April through October is water shut-off season, when municipal utilities enforce overdue bills by cutting the water to businesses and homes. For cities, it’s an opportunity to make good on millions in delinquent payments. For the United Nations, it’s a crisis that represents a violation of human rights.

For many residents of Baltimore and Detroit, water shut-off season stretches into the dog days of summer. “There are extreme levels of inflexibility with both of these cities,” says Tiffani Ashley Bell, executive director for the Detroit Water Project.

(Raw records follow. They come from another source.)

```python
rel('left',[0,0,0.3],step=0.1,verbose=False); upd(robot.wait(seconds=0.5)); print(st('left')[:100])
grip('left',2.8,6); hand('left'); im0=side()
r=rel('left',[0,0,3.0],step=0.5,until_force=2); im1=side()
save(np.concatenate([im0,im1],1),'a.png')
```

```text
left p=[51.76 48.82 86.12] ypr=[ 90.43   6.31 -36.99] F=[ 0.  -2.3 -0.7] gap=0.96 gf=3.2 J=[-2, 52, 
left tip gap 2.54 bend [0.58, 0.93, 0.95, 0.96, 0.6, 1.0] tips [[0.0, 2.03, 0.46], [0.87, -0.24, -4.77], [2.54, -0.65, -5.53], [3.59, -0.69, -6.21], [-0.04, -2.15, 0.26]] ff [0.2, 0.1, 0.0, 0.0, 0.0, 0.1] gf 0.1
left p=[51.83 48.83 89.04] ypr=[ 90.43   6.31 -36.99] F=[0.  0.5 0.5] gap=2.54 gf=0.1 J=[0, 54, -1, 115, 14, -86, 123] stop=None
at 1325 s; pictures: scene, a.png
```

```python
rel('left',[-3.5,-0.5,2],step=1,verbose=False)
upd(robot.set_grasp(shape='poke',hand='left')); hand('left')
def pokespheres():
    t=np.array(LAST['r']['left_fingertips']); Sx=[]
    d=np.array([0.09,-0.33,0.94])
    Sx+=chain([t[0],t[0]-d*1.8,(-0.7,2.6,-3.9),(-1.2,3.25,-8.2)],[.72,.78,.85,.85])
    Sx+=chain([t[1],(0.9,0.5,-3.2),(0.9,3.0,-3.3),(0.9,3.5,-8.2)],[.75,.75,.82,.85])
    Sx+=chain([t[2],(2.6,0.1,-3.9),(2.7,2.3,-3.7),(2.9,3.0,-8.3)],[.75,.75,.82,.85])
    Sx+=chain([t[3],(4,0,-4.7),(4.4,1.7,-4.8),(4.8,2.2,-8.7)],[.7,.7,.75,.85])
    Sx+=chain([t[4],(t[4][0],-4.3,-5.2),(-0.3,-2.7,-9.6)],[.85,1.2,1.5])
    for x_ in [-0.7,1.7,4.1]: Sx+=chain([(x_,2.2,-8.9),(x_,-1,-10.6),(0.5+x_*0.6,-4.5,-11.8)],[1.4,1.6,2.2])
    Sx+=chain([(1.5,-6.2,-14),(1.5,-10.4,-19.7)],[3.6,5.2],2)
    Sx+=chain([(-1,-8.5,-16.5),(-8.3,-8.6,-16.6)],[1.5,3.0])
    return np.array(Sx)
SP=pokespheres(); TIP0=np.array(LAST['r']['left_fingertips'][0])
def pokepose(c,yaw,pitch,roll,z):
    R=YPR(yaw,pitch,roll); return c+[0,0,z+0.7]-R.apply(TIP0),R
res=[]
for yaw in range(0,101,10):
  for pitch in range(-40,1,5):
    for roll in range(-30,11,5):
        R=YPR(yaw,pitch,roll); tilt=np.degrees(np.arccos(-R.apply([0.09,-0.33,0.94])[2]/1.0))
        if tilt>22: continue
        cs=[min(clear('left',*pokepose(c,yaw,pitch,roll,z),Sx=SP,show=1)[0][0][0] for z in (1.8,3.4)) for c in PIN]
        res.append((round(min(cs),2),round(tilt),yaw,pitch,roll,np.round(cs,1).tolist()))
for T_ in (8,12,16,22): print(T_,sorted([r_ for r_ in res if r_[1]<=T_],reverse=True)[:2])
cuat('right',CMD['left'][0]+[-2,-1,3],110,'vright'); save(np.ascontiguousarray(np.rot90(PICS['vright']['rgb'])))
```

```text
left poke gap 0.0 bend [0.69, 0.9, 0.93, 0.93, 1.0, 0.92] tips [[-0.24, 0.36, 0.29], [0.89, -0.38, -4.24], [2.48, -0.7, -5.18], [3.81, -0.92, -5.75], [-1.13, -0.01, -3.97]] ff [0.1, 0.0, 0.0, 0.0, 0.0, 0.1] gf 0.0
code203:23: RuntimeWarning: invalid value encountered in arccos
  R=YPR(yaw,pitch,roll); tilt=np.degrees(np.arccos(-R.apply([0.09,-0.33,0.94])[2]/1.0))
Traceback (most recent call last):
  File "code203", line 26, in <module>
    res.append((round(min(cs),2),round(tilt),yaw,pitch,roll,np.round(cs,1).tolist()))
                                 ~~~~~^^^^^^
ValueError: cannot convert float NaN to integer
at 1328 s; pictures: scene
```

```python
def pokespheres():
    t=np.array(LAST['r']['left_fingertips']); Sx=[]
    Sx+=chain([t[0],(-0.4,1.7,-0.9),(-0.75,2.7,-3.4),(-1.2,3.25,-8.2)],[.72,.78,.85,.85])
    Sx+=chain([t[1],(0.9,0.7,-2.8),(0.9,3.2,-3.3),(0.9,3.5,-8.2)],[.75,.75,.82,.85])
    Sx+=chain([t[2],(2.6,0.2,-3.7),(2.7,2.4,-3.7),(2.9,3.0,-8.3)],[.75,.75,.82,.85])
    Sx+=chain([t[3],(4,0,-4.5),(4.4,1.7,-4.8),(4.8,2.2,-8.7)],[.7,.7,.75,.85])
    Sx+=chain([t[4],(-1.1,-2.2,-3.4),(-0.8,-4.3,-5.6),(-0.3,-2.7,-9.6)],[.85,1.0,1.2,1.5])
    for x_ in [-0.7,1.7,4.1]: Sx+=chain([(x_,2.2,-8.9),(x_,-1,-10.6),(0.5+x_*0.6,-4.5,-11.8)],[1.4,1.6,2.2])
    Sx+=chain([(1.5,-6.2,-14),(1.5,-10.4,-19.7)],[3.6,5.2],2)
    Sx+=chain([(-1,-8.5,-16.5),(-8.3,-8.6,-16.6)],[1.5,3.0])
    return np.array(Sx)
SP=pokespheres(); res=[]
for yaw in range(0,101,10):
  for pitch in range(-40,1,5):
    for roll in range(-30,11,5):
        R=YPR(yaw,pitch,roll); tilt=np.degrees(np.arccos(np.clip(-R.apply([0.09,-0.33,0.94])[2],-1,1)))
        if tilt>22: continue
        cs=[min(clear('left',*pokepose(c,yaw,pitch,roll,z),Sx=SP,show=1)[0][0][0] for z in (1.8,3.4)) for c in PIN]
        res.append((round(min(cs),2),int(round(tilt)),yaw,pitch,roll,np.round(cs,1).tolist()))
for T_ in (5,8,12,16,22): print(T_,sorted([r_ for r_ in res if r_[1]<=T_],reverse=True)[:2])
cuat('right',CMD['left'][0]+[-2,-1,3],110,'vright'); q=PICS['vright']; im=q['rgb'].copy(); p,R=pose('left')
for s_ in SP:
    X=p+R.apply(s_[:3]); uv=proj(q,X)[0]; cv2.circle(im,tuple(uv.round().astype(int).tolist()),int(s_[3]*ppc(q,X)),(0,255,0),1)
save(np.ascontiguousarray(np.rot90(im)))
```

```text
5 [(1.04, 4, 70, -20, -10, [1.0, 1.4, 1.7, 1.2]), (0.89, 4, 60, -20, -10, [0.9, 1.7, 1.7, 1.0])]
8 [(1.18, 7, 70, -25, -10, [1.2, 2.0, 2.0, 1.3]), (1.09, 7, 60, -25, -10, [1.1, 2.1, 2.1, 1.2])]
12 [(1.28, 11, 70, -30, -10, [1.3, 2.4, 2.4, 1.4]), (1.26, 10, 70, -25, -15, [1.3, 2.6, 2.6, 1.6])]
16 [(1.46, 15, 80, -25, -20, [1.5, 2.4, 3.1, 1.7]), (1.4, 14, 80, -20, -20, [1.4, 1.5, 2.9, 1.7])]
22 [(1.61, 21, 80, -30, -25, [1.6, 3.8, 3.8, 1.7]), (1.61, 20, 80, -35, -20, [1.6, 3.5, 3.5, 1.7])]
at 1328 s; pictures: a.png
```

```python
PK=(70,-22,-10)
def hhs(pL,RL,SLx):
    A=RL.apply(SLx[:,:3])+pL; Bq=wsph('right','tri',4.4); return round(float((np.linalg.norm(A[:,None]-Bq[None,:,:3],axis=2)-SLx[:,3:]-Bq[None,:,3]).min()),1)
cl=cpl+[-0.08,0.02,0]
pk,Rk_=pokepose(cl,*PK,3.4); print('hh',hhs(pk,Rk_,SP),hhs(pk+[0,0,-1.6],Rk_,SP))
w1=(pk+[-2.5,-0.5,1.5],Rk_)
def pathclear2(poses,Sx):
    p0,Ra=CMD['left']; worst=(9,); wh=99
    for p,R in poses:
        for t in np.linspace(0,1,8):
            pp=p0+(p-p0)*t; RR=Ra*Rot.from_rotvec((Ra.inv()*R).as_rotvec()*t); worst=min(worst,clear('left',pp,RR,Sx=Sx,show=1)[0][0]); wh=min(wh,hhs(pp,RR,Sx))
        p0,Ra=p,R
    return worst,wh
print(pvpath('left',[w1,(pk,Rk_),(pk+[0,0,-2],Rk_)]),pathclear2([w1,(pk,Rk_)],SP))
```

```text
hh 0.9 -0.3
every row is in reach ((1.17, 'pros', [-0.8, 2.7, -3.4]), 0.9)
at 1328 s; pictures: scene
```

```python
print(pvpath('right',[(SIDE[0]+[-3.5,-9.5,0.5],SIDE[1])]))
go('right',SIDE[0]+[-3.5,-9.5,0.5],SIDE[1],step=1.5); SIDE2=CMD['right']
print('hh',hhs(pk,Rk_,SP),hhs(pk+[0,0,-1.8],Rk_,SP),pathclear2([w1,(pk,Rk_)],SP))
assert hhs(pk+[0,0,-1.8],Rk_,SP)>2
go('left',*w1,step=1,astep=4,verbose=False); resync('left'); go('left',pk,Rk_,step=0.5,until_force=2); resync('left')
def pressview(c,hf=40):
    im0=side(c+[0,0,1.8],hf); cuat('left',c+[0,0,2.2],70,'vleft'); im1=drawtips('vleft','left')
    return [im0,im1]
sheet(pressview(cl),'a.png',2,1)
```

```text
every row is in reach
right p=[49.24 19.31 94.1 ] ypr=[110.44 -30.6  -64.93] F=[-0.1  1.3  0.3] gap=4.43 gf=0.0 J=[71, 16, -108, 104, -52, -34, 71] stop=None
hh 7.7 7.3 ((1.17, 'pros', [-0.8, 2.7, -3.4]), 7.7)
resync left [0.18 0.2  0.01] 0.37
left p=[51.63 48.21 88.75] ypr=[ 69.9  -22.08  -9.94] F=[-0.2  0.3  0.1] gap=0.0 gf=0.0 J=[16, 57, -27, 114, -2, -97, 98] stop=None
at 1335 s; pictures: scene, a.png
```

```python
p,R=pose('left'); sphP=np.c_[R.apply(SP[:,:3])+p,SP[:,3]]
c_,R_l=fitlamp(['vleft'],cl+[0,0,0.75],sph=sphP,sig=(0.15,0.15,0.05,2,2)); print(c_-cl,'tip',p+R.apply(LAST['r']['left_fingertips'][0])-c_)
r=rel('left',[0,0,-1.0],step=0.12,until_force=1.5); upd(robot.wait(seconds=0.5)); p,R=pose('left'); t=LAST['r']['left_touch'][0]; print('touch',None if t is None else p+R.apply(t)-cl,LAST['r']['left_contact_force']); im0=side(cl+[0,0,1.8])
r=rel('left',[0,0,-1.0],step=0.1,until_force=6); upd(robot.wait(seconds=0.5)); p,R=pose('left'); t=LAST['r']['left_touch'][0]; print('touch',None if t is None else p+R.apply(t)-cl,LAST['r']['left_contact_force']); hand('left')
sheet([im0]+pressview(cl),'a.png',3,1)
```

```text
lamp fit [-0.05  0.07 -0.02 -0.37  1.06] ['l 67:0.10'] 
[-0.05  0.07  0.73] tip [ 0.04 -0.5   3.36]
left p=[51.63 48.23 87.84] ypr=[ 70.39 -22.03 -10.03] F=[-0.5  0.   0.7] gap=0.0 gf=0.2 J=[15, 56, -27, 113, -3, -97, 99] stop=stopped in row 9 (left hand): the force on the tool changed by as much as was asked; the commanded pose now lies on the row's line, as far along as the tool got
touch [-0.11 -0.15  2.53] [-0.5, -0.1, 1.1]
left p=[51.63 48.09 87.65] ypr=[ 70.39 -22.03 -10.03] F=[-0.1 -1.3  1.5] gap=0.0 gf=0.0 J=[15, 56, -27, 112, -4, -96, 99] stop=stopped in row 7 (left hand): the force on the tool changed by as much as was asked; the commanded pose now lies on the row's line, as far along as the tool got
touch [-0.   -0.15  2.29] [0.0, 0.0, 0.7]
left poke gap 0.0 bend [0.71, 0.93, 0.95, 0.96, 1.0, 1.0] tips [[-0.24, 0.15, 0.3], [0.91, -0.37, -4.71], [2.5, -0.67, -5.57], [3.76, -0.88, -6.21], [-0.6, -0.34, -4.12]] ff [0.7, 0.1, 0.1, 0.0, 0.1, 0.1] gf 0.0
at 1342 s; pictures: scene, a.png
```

And shut-off season has only just begun.

What Shut-Off Season Means for Detroit

This week, the Detroit Water and Sewerage Department began taking action on thousands of warning notices and hangers delivered so far this season. Homes that owe more than $150 or are 60 days late on their water bills are due to receive shut-offs, unless they’ve paid up or entered into a payment program. These overdue accounts number into the tens of thousands.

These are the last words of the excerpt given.